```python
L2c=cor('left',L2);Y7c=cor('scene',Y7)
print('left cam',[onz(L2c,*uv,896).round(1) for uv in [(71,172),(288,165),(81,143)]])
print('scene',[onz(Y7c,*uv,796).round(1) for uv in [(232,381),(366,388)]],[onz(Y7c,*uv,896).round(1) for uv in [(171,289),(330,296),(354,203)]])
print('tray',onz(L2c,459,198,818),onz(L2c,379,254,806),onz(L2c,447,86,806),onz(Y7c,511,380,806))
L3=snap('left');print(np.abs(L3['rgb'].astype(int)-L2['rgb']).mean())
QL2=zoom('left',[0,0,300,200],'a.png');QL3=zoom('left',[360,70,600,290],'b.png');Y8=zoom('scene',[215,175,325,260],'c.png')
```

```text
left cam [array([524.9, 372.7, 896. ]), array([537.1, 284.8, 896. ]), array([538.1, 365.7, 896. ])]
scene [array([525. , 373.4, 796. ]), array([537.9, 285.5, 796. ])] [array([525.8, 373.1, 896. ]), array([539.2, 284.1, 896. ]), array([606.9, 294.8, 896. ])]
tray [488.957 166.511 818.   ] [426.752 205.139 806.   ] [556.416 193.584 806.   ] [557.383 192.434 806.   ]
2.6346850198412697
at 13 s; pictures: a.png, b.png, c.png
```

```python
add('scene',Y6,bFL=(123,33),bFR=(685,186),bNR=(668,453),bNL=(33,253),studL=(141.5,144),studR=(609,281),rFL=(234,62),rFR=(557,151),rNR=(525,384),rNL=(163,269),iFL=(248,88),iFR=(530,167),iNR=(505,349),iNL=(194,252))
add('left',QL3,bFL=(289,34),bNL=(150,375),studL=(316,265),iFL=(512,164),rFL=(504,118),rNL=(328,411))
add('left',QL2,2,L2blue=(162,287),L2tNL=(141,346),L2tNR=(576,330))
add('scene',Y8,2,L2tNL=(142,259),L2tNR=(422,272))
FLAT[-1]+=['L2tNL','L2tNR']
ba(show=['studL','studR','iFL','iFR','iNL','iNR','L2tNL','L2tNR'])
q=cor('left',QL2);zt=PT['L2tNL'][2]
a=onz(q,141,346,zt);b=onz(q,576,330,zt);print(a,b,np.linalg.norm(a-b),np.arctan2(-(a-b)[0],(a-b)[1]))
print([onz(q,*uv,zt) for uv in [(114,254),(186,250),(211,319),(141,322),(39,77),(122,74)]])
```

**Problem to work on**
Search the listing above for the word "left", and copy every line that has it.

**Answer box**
L2c=cor('left',L2);Y7c=cor('scene',Y7)
print('left cam',[onz(L2c,*uv,896).round(1) for uv in [(71,172),(288,165),(81,143)]])
L3=snap('left');print(np.abs(L3['rgb'].astype(int)-L2['rgb']).mean())
QL2=zoom('left',[0,0,300,200],'a.png');QL3=zoom('left',[360,70,600,290],'b.png');Y8=zoom('scene',[215,175,325,260],'c.png')
left cam [array([524.9, 372.7, 896. ]), array([537.1, 284.8, 896. ]), array([538.1, 365.7, 896. ])]
add('left',QL3,bFL=(289,34),bNL=(150,375),studL=(316,265),iFL=(512,164),rFL=(504,118),rNL=(328,411))
add('left',QL2,2,L2blue=(162,287),L2tNL=(141,346),L2tNR=(576,330))
q=cor('left',QL2);zt=PT['L2tNL'][2]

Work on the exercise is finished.